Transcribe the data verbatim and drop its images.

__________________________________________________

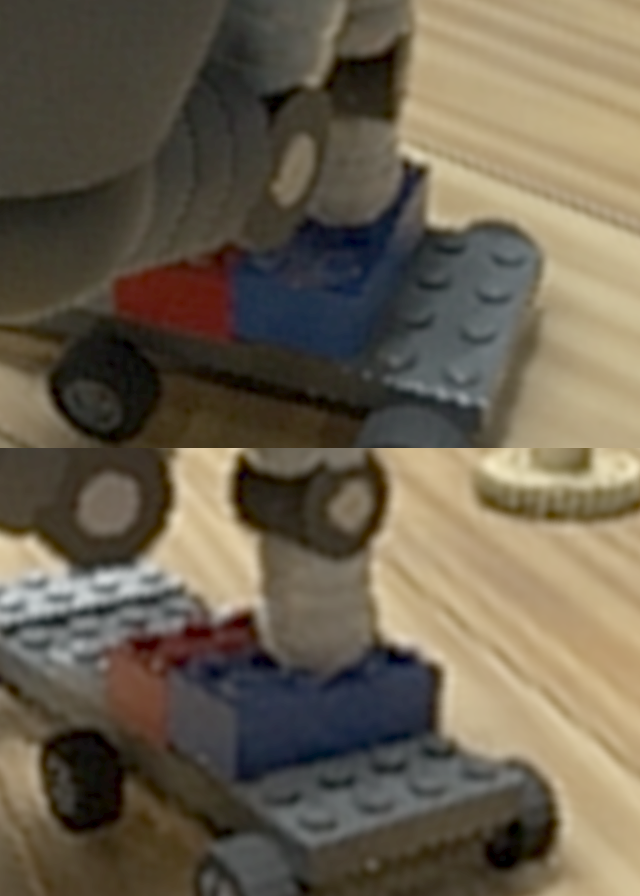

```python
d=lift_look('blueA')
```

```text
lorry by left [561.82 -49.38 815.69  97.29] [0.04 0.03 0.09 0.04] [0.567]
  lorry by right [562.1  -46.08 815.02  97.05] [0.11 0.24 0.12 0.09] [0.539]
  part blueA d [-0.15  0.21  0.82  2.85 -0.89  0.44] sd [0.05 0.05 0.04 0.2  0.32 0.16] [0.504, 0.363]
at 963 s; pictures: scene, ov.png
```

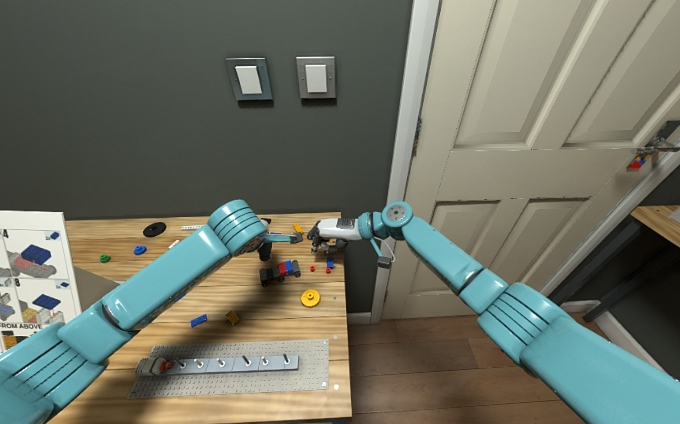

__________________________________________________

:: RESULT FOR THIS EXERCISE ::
```python
d=lift_look('blueA')
```

```text
lorry by left [561.82 -49.38 815.69  97.29] [0.04 0.03 0.09 0.04] [0.567]
  lorry by right [562.1  -46.08 815.02  97.05] [0.11 0.24 0.12 0.09] [0.539]
  part blueA d [-0.15  0.21  0.82  2.85 -0.89  0.44] sd [0.05 0.05 0.04 0.2  0.32 0.16] [0.504, 0.363]
at 963 s; pictures: scene, ov.png
```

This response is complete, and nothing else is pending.